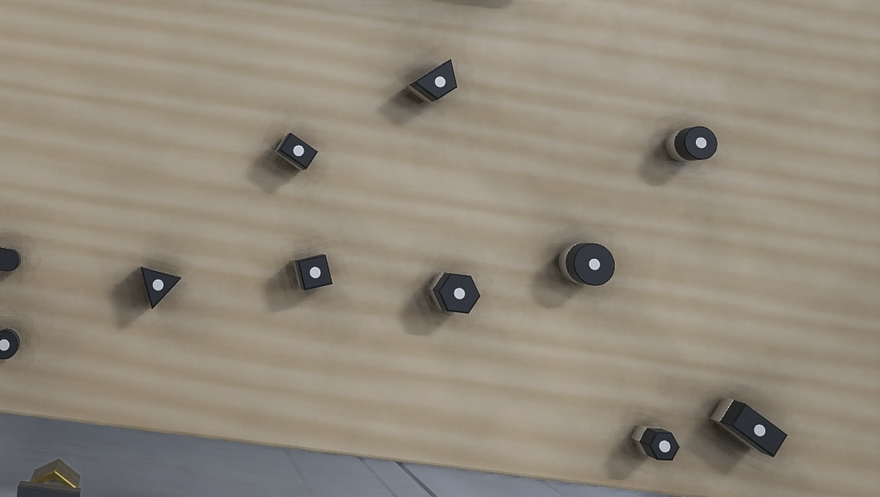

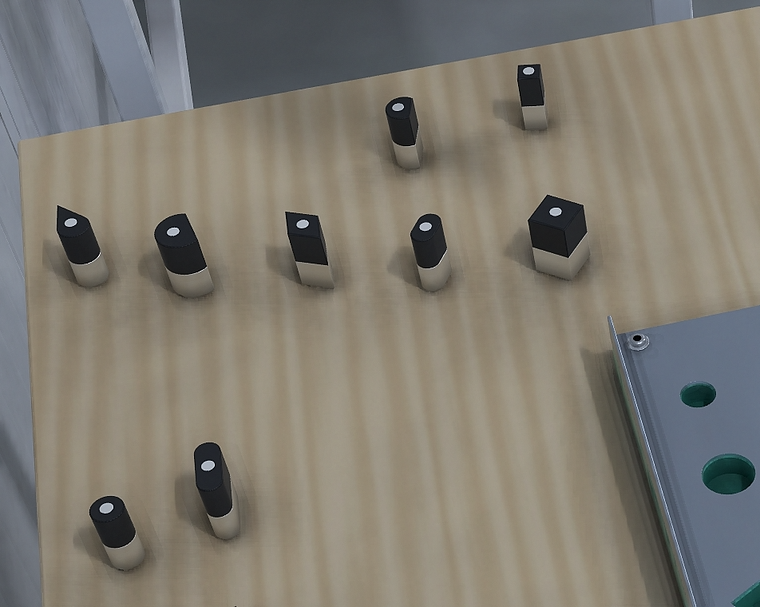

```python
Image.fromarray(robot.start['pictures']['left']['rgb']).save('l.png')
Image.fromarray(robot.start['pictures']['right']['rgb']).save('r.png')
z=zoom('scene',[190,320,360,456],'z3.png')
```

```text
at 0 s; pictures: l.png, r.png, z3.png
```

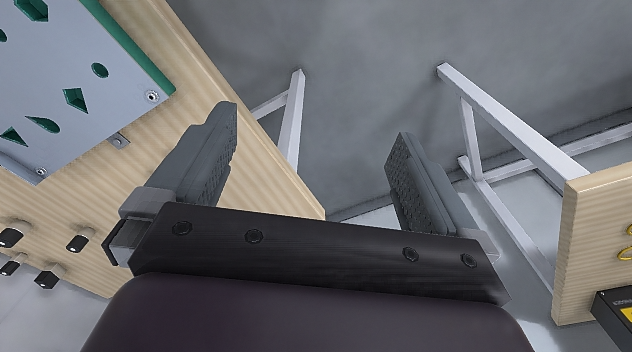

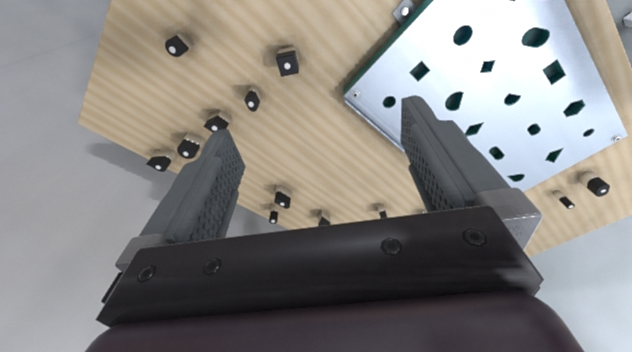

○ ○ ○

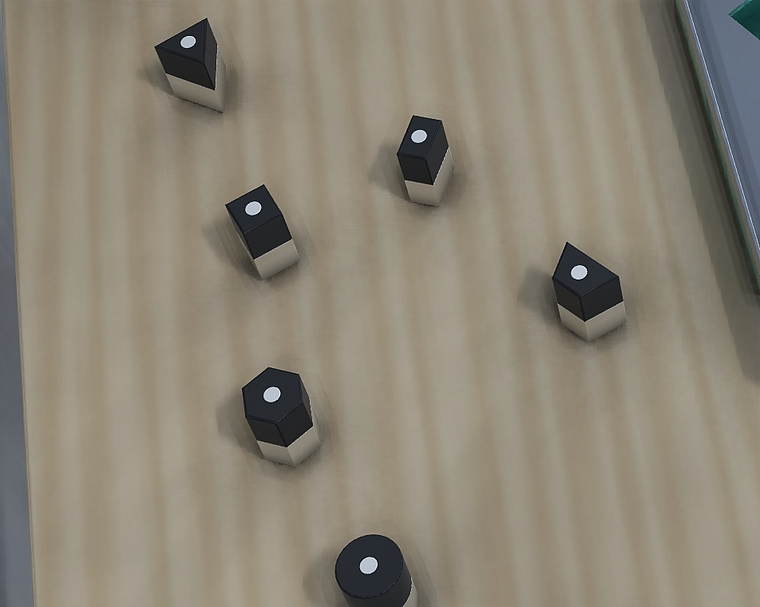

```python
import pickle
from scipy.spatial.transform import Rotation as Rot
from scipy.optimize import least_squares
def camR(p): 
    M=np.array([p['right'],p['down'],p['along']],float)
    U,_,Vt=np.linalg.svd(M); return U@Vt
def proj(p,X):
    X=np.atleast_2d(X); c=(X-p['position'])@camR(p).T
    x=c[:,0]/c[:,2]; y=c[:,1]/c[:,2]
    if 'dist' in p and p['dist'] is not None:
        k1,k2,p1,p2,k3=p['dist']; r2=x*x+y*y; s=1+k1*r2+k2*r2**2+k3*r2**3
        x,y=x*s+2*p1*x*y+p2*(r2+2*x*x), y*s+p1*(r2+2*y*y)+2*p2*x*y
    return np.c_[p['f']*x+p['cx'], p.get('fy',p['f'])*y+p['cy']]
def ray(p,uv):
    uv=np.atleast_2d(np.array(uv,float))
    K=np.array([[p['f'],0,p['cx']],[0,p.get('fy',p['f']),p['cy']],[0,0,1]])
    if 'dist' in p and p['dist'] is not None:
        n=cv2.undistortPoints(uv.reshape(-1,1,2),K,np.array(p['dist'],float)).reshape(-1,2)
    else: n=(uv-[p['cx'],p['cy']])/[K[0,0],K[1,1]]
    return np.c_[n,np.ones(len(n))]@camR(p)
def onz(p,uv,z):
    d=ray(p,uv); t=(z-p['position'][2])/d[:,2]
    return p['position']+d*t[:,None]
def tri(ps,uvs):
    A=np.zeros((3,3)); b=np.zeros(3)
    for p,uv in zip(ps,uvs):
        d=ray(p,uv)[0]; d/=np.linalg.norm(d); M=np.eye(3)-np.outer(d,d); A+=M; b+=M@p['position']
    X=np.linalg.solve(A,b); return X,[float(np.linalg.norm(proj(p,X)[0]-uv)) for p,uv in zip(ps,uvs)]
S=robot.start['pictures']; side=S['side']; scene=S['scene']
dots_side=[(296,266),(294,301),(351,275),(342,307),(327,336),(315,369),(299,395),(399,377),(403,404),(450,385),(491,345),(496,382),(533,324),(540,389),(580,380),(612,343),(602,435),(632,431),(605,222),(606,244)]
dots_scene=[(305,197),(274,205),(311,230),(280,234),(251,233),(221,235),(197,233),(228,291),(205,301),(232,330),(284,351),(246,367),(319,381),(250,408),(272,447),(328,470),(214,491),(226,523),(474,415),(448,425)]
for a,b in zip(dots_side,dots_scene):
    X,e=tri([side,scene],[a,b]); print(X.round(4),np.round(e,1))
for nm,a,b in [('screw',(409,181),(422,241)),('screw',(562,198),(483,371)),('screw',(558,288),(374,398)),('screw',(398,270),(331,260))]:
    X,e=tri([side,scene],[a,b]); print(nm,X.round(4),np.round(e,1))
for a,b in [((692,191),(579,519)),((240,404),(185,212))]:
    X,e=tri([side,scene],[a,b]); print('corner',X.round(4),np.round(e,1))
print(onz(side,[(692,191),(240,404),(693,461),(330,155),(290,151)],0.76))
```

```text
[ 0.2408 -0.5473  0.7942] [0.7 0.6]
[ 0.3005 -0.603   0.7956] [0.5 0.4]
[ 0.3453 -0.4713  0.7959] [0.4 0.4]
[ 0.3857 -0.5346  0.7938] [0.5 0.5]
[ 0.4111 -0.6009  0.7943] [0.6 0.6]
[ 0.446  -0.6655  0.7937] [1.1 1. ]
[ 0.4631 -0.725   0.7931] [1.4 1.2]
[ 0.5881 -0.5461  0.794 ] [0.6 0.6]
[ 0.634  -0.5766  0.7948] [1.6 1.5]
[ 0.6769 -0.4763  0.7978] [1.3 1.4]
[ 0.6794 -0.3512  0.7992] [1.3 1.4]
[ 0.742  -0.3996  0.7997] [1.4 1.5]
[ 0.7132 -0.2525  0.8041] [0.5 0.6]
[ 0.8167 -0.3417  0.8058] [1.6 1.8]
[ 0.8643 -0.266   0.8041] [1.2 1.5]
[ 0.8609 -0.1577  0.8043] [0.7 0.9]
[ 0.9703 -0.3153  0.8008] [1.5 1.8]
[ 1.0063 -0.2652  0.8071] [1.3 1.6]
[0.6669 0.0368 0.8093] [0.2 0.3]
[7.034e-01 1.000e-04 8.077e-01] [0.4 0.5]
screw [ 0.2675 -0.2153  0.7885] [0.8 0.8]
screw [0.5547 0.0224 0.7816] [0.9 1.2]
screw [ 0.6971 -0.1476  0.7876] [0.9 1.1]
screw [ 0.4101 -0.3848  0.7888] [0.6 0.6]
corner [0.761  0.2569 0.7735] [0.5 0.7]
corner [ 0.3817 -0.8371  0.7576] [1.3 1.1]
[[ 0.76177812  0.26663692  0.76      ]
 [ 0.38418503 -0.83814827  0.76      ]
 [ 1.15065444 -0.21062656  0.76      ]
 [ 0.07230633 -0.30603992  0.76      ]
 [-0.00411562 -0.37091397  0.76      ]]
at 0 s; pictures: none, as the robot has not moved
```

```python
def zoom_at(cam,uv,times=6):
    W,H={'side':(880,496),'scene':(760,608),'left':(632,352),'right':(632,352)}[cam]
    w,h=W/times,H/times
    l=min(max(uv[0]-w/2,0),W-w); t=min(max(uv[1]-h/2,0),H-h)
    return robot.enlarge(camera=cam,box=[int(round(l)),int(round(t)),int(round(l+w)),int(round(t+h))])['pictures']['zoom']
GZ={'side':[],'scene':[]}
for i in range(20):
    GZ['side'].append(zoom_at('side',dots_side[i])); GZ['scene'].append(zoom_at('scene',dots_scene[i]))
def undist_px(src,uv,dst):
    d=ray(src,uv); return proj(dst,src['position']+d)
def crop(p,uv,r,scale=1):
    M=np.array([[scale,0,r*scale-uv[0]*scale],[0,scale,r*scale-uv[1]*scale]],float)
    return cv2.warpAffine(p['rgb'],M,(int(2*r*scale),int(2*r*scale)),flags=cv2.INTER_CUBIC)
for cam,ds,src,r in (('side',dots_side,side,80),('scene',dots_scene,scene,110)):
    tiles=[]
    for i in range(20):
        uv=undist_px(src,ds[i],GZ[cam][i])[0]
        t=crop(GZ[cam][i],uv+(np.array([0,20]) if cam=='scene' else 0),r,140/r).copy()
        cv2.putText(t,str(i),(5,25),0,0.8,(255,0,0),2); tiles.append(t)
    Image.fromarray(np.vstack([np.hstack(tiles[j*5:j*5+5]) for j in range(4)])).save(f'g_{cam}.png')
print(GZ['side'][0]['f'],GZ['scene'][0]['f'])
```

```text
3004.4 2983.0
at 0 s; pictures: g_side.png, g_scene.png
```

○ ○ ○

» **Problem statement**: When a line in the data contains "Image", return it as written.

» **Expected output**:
Image.fromarray(robot.start['pictures']['left']['rgb']).save('l.png')
Image.fromarray(robot.start['pictures']['right']['rgb']).save('r.png')
    Image.fromarray(np.vstack([np.hstack(tiles[j*5:j*5+5]) for j in range(4)])).save(f'g_{cam}.png')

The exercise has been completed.